Third-Generation Minimally Invasive Chevron Akin Osteotomy for Hallux Valgus: Three-Year Outcomes

SLR - October 2023 - Siegel

Title: Third-Generation Minimally Invasive Chevron Akin Osteotomy for Hallux Valgus: Three-Year Outcomes

Reference: Yousaf A, Saleem J, Al-Hilfi L, Kunasingam K. Third-Generation Minimally Invasive Chevron Akin Osteotomy for Hallux Valgus: Three-Year Outcomes. Indian J Orthop. 2023 Jun 5;57(7):1-7. doi: 10.1007/s43465-023-00917-3. Epub ahead of print. PMID: 37362227; PMCID: PMC10240454.

Level of Evidence: Level 4 case series

Reviewed By: David Siegel, DPM
Residency Program: Inova Fairfax Medical Campus, Fairfax, VA

Podiatric Relevance: Percutaneous surgery has evolved rapidly in the last decade due to less collateral tissue damage resulting in measurable decreases in morbidity. Minimizing incisions or incision size decreases the risk for wound complications and allows for a more rapid functional recovery with less post operative pain. Numerous minimally invasive techniques to correct hallux valgus have been described, one being minimally invasive chevron akin (MICA) which has shown excellent short-term results. One concern about MICA, or minimally invasive hallux valgus surgery in general is that there is a lack of long term follow up data. This study provides three-year outcomes for this specific procedure.

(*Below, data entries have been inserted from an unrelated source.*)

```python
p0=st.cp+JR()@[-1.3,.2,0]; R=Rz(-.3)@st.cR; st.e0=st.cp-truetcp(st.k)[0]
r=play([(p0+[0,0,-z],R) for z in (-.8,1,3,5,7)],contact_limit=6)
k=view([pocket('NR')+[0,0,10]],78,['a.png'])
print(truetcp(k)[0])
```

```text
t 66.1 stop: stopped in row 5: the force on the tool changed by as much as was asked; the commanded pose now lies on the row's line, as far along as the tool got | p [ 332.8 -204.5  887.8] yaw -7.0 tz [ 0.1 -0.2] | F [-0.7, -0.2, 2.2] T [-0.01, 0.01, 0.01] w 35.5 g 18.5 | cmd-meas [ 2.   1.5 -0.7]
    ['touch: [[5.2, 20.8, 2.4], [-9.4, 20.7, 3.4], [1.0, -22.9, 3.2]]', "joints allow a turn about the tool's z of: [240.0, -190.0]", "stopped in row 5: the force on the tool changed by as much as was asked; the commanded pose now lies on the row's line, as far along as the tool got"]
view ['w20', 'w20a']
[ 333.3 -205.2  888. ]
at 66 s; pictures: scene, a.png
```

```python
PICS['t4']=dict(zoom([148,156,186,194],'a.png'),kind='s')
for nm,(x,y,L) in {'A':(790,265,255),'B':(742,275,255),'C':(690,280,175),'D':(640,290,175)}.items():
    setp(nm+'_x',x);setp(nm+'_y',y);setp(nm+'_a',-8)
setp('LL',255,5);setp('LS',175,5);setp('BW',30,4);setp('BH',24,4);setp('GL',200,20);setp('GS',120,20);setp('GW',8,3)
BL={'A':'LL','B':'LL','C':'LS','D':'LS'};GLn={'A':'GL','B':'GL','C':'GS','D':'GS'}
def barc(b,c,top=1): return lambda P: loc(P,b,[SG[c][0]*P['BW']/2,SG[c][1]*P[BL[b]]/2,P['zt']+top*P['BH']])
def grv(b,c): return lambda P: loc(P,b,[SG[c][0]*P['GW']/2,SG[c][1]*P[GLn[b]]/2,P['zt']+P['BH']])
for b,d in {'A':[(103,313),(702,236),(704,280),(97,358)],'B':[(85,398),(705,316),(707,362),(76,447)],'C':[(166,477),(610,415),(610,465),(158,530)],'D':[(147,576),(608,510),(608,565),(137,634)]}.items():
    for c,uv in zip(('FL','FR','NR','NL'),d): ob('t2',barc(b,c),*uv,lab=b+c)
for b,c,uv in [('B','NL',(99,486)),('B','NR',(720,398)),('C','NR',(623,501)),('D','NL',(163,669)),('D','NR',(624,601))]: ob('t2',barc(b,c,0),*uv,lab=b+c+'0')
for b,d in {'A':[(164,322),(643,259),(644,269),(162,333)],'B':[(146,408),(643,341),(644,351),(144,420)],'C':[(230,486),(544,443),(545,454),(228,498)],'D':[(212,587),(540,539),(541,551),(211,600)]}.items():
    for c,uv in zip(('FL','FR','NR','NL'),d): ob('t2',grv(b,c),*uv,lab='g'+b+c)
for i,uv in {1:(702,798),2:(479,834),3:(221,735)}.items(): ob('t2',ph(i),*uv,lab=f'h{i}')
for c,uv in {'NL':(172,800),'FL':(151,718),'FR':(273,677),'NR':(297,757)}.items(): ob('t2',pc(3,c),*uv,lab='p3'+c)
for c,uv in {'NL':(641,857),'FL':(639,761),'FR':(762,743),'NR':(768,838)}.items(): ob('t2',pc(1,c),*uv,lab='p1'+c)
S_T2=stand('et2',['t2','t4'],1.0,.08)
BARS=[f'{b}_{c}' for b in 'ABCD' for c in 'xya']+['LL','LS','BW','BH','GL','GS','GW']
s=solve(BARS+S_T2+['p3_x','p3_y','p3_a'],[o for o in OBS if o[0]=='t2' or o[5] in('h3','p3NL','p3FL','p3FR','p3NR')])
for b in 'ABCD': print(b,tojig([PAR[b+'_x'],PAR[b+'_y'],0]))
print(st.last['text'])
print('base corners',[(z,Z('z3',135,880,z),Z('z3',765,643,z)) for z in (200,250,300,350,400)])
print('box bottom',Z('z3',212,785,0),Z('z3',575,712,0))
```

Methods: 33 patients who underwent third-generation MICA surgery were reviewed in terms of AOFAS and MOXFQ scores, Coughlin scale, radiographic outcomes, and complications.
Results: At an average of 36 months, mean AOFAS and MOXFQ scores improved from 48.2 to 95.6 and 57.6 to 6.7 respectively. 81.8% of patients rated their outcome as ‘Excellent’ and 18.2% as ‘Good’ using the Coughlin scale. At 36 months, HVA and mean IMA decreased from 34.6 degrees to 16.0 degrees and from 13.1 to 6.1, respectively 

Conclusions: This case series shows that third-generation MICA provides good clinical outcomes at 3-year follow up in terms of AOFAS and MOXFQ scores with a majority of patients reporting excellent outcomes. Patients also maintained adequate IMA reduction at 3-year follow up. The authors reported that there was no statistically significant difference between 12 month and 36 month hallux valgus angle but average hallux valgus angle at final follow up was 16 degrees, which by the standard of many articles would meet the definition for recurrence. These patients should be followed for additional years to determine if these deformities begin to recur.